L’assessore ai lavori pubblici, Moreno Primieri, ha sottolineato come questo sia l’ultimo dei 16 cantieri gestiti dall’Amministrazione a valere sulle risorse del Piano Nazionale di Ripresa e Resilienza. Tutti gli altri interventi sono stati già conclusi e rendicontati, un risultato ottenuto grazie a un lavoro di squadra definito encomiabile tra gli uffici comunali e le ditte coinvolte, tra cui la CNP Costruzioni di Todi e la GMP di Marsciano. La conclusione definitiva dei lavori, comprensiva delle finiture e dei collaudi, è prevista per il prossimo 30 giugno 2026.

Impatto economico e futuro dell’accessibilità cittadina

L’investimento complessivo per la realizzazione del collegamento ammonta a 1.651.296 euro, inclusi gli oneri per la sicurezza. Si tratta di una cifra imponente che riflette la complessità tecnica di un’infrastruttura scavata nella roccia e integrata in un contesto monumentale vincolato.
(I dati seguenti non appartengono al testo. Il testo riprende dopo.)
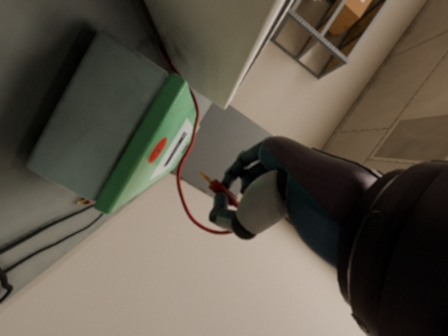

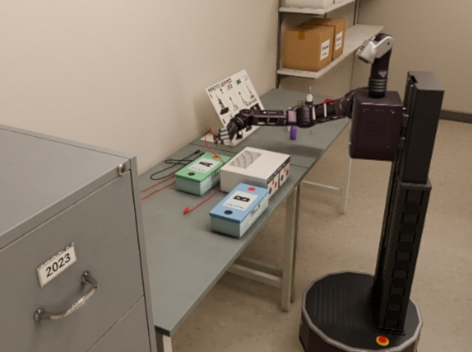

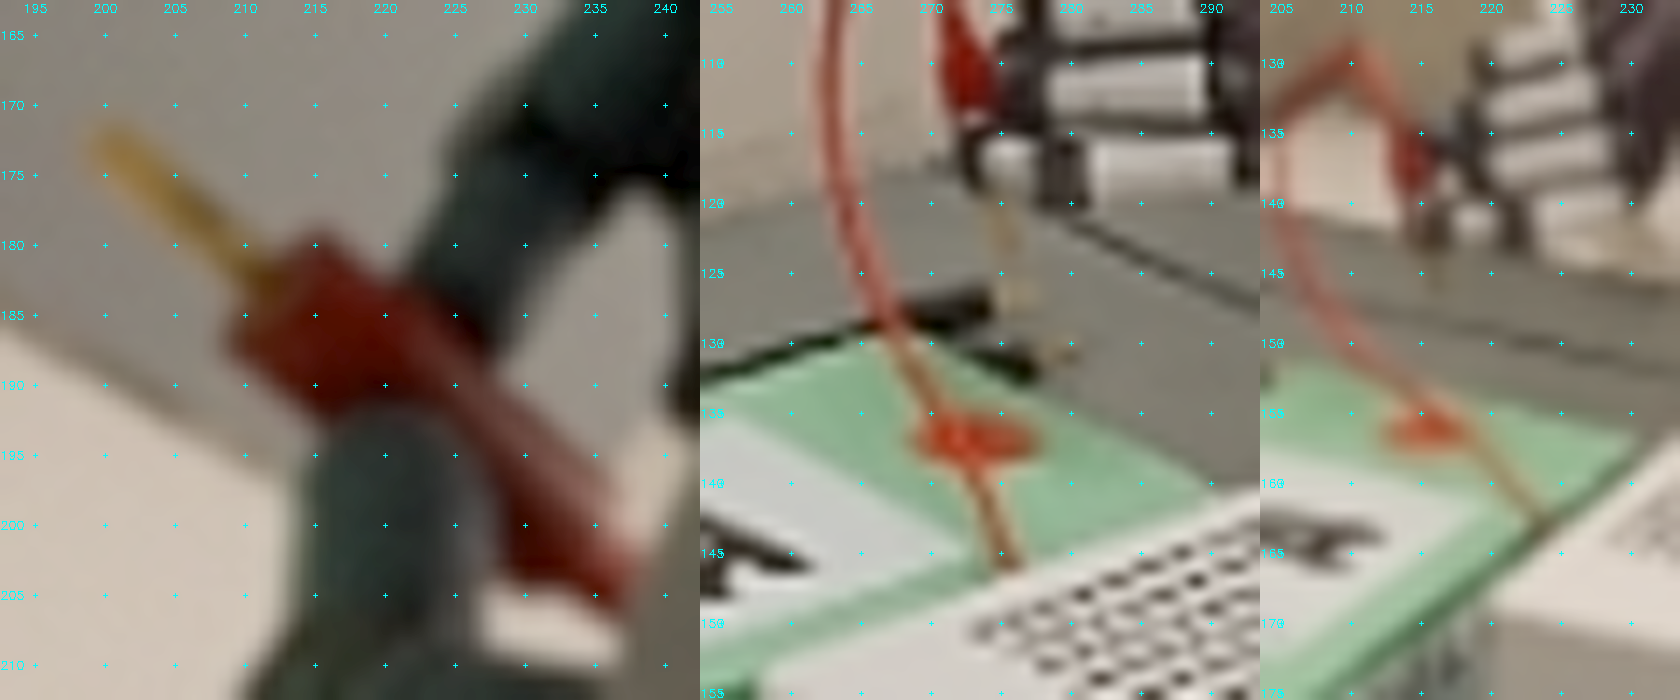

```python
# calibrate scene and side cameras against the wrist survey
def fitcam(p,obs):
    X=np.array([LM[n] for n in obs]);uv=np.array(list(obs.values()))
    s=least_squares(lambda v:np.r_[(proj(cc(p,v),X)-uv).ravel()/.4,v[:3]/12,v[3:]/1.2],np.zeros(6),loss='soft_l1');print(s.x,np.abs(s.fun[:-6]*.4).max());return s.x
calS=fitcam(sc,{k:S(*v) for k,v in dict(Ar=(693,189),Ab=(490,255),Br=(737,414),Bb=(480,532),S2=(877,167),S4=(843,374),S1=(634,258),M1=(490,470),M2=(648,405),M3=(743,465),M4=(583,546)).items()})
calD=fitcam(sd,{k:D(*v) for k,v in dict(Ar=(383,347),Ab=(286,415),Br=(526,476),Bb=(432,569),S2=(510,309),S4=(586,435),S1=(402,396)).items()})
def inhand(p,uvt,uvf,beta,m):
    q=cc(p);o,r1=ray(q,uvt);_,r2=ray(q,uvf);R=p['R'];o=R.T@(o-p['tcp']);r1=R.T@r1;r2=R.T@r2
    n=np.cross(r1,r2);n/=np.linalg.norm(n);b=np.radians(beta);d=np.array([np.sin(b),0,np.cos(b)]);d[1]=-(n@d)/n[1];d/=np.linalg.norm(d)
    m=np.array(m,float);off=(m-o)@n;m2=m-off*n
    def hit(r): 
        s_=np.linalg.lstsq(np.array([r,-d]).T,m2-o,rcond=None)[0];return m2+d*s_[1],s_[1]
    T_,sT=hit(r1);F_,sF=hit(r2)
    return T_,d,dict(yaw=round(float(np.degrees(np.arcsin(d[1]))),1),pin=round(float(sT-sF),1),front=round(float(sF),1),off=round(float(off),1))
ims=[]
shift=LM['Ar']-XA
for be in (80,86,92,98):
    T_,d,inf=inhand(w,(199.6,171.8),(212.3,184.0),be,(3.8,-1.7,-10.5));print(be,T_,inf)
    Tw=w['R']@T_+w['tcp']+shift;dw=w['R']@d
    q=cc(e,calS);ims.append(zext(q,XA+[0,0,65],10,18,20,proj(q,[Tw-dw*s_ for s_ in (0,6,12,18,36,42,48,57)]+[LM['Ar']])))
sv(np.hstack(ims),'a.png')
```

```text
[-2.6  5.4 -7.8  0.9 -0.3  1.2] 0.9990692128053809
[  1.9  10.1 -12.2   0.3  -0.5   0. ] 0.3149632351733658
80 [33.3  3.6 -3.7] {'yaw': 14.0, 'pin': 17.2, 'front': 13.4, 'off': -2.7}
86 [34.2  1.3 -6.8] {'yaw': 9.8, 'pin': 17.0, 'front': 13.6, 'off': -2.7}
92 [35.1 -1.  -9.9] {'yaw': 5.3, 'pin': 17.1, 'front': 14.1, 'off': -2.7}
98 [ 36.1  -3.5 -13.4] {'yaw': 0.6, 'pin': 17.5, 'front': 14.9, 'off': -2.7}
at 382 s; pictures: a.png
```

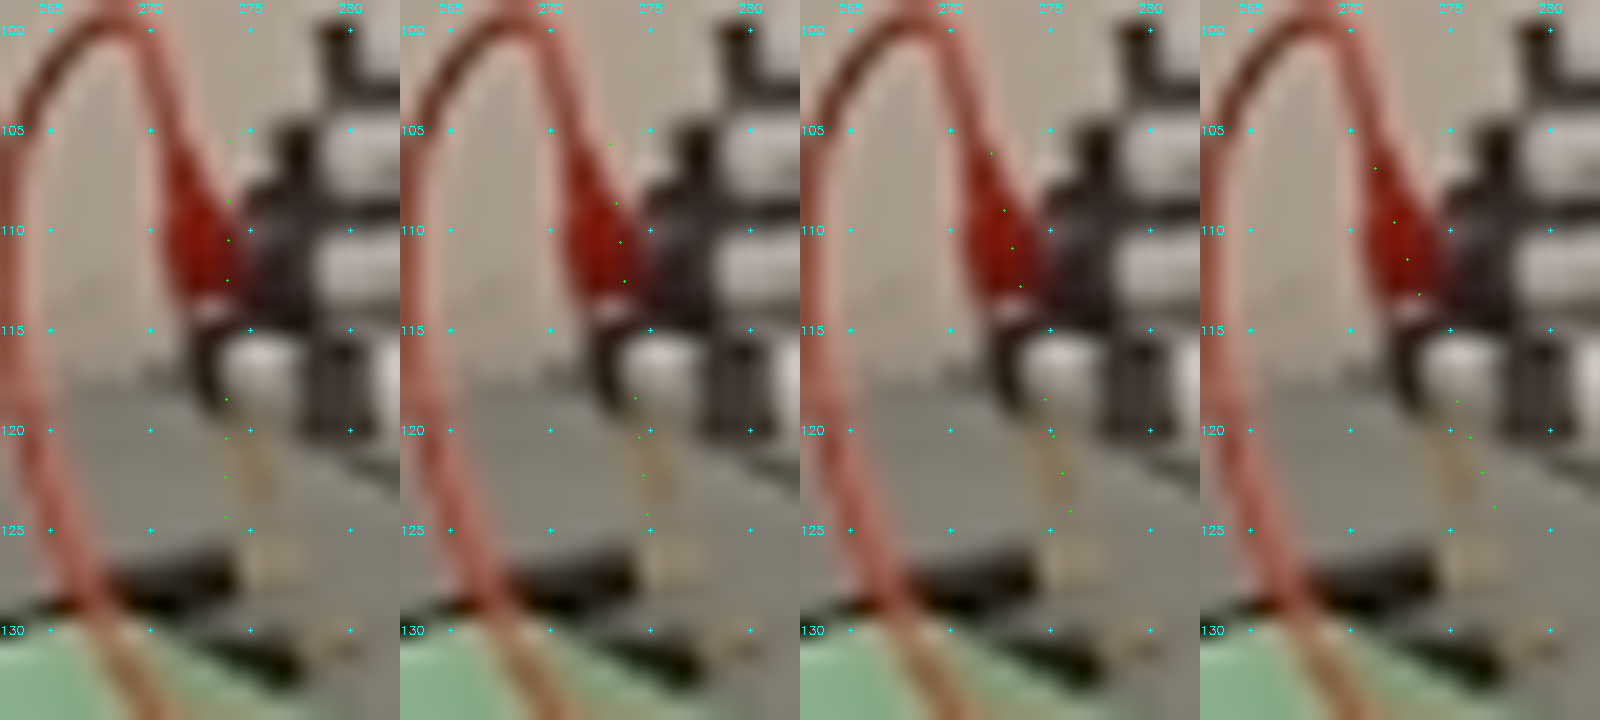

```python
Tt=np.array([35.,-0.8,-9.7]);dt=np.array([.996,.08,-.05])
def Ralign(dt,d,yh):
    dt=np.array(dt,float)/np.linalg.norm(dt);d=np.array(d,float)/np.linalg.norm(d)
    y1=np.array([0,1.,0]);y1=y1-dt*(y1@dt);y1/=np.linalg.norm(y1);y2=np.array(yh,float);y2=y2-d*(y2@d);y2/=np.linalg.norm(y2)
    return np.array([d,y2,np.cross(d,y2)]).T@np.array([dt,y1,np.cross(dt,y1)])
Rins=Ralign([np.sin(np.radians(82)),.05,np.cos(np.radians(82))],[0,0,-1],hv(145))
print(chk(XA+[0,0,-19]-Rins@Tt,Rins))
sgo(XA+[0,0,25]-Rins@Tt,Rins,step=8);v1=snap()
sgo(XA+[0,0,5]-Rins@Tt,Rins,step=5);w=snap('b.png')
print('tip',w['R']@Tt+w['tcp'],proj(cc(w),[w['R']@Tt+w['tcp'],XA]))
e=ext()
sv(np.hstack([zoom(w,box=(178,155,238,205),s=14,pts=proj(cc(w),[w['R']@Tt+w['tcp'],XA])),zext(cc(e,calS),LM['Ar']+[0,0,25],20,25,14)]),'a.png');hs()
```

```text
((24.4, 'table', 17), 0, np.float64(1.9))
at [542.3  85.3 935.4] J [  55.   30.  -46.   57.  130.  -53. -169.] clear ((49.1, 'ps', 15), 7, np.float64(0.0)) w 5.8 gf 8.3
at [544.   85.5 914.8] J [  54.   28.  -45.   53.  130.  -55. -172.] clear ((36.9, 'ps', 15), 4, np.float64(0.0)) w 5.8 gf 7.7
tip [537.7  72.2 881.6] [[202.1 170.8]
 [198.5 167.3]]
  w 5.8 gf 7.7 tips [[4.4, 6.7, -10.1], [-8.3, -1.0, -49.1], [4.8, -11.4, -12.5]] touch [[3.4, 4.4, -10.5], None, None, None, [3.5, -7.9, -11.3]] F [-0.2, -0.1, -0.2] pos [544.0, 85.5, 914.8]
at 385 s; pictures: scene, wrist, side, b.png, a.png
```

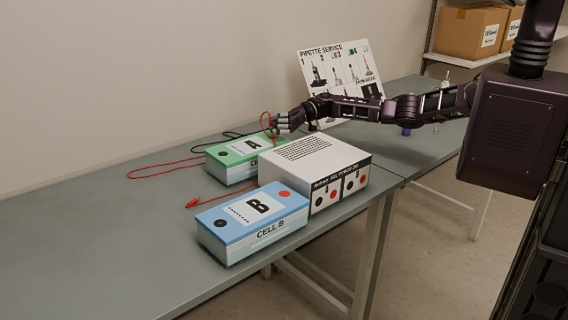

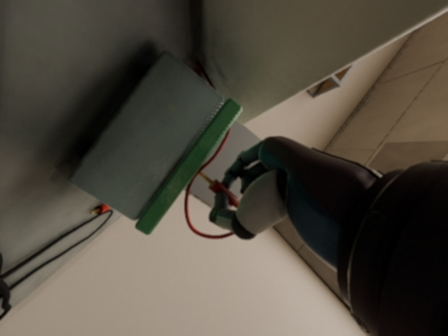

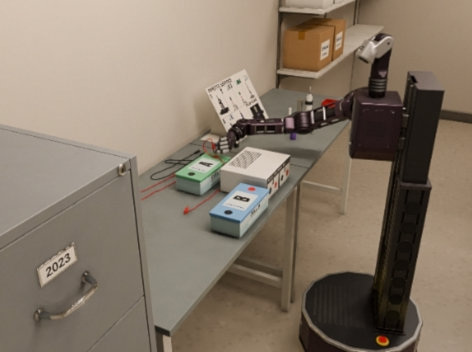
Una volta operativo, il sistema di ascensori trasformerà radicalmente l’approccio al centro storico, incentivando l’utilizzo dei parcheggi esterni e riducendo drasticamente il traffico veicolare all’interno delle mura medievali.

L’integrazione tra la vecchia e la nuova meccanizzazione creerà un flusso continuo e agevole, abbattendo le barriere architettoniche che storicamente limitavano l’accesso alla parte alta di Todi. La mobilità sostenibile diventa così il motore della valorizzazione turistica, offrendo un’esperienza di risalita che è essa stessa un viaggio nel tempo tra reperti romani e vedute mozzafiato. La città si prepara dunque a inaugurare entro l’estate un’opera che promette di cambiare le abitudini di spostamento di migliaia di persone, consolidando il prestigio di Todi come modello di rigenerazione urbana in Umbria.